セールスフォース社は、ビジネス上においてサステナビリティという概念を外の世界にもっと知ってもらうことに関心を持っています。2年前、同社は二酸化炭素排出量の削減などの情報を管理するためのソフトウェアを製品化(現在Net Zero Cloudと呼ばれるサービス)し、他の企業に販売したことはよく知られています。

 セールスフォース社は企業コアバリューの発表と同時に、この製品のアップデートに着手しました。
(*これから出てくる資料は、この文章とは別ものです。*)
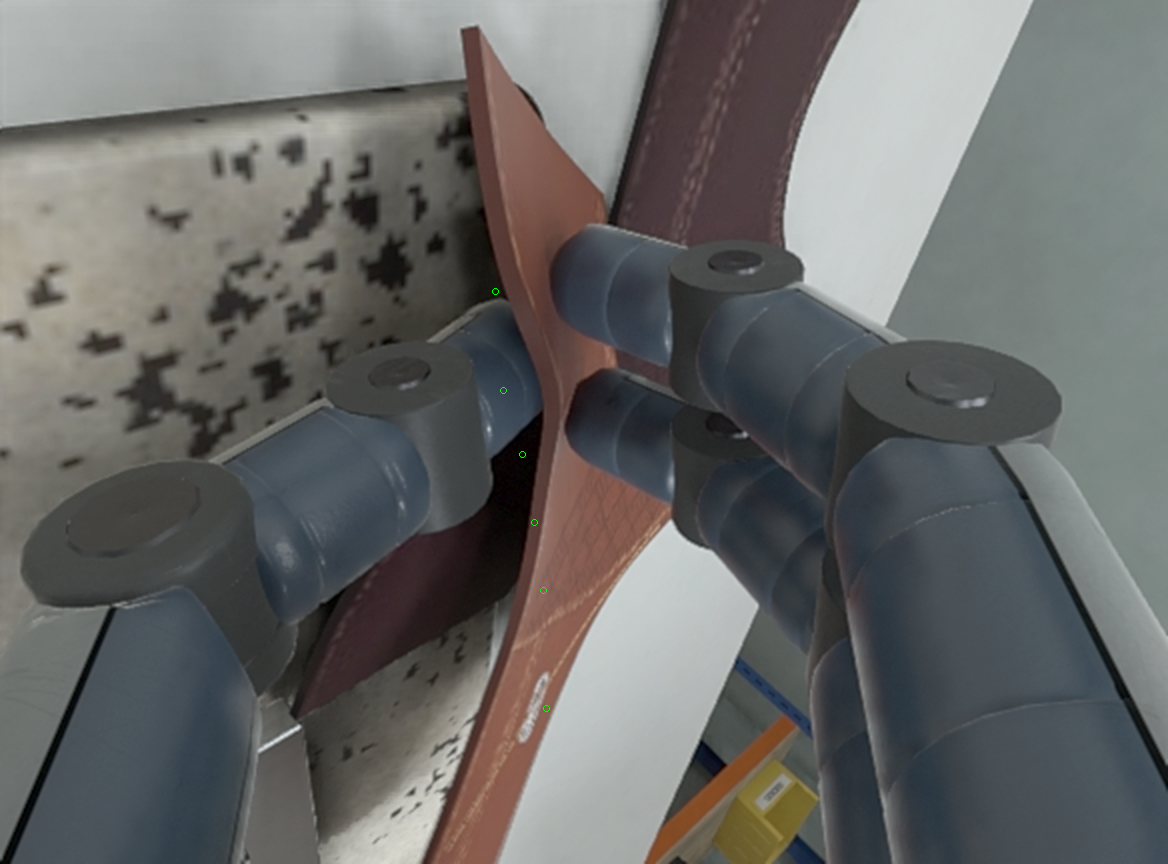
新機能には、企業が科学的根拠に基づく目標に沿ったコミットメントを設定するのを支援するツールや、温室効果ガス(GHG)スコープ3(自社内やエネルギー源以外の企業のサプライチェーン全体で発生する間接排出)の排出量を追跡するシステムなど、多くの多国籍企業がより具体的に取り組むよう求められている課題に取り組みやすいツールとなるとみられています。

 「世界中のみんなの全力を必要としている今、私たちはどのようにベストを尽くせばいいのでしょう」とフリン氏は続けます。「私たちの場合、それは私たちのテクノロジーがお客様の手に渡り、お客様が未来へのナビゲーションを成功させることです。気候変動や各企業の脱炭素化のような挑戦は、優れたナビゲーションなしには誰も取り組めないでしょう。」